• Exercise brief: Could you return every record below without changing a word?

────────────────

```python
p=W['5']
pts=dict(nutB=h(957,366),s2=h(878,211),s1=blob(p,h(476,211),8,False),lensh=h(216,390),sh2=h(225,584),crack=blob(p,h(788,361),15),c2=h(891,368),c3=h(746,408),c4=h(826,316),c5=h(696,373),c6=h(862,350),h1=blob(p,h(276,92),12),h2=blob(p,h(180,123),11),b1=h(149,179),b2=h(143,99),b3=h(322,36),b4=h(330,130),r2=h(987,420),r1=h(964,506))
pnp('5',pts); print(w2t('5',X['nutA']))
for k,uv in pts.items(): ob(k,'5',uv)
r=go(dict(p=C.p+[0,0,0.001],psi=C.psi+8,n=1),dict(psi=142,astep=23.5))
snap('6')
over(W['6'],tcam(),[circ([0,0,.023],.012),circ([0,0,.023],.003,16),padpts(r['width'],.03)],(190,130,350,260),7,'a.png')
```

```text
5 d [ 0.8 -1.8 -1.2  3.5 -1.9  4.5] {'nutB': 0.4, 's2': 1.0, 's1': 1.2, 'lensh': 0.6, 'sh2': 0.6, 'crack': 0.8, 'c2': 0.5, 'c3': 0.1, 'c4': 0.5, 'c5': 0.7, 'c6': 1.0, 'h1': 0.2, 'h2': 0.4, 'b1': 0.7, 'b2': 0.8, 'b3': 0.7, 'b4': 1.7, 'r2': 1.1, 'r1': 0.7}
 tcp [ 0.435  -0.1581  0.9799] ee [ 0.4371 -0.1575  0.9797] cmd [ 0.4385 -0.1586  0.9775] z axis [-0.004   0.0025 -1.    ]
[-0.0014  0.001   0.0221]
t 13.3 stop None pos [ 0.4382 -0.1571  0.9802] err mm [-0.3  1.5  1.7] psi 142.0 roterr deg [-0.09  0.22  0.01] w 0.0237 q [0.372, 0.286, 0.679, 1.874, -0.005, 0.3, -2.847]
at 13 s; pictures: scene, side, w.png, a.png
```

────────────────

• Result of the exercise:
```python
p=W['5']
pts=dict(nutB=h(957,366),s2=h(878,211),s1=blob(p,h(476,211),8,False),lensh=h(216,390),sh2=h(225,584),crack=blob(p,h(788,361),15),c2=h(891,368),c3=h(746,408),c4=h(826,316),c5=h(696,373),c6=h(862,350),h1=blob(p,h(276,92),12),h2=blob(p,h(180,123),11),b1=h(149,179),b2=h(143,99),b3=h(322,36),b4=h(330,130),r2=h(987,420),r1=h(964,506))
pnp('5',pts); print(w2t('5',X['nutA']))
for k,uv in pts.items(): ob(k,'5',uv)
r=go(dict(p=C.p+[0,0,0.001],psi=C.psi+8,n=1),dict(psi=142,astep=23.5))
snap('6')
over(W['6'],tcam(),[circ([0,0,.023],.012),circ([0,0,.023],.003,16),padpts(r['width'],.03)],(190,130,350,260),7,'a.png')
```

```text
5 d [ 0.8 -1.8 -1.2  3.5 -1.9  4.5] {'nutB': 0.4, 's2': 1.0, 's1': 1.2, 'lensh': 0.6, 'sh2': 0.6, 'crack': 0.8, 'c2': 0.5, 'c3': 0.1, 'c4': 0.5, 'c5': 0.7, 'c6': 1.0, 'h1': 0.2, 'h2': 0.4, 'b1': 0.7, 'b2': 0.8, 'b3': 0.7, 'b4': 1.7, 'r2': 1.1, 'r1': 0.7}
 tcp [ 0.435  -0.1581  0.9799] ee [ 0.4371 -0.1575  0.9797] cmd [ 0.4385 -0.1586  0.9775] z axis [-0.004   0.0025 -1.    ]
[-0.0014  0.001   0.0221]
t 13.3 stop None pos [ 0.4382 -0.1571  0.9802] err mm [-0.3  1.5  1.7] psi 142.0 roterr deg [-0.09  0.22  0.01] w 0.0237 q [0.372, 0.286, 0.679, 1.874, -0.005, 0.3, -2.847]
at 13 s; pictures: scene, side, w.png, a.png
```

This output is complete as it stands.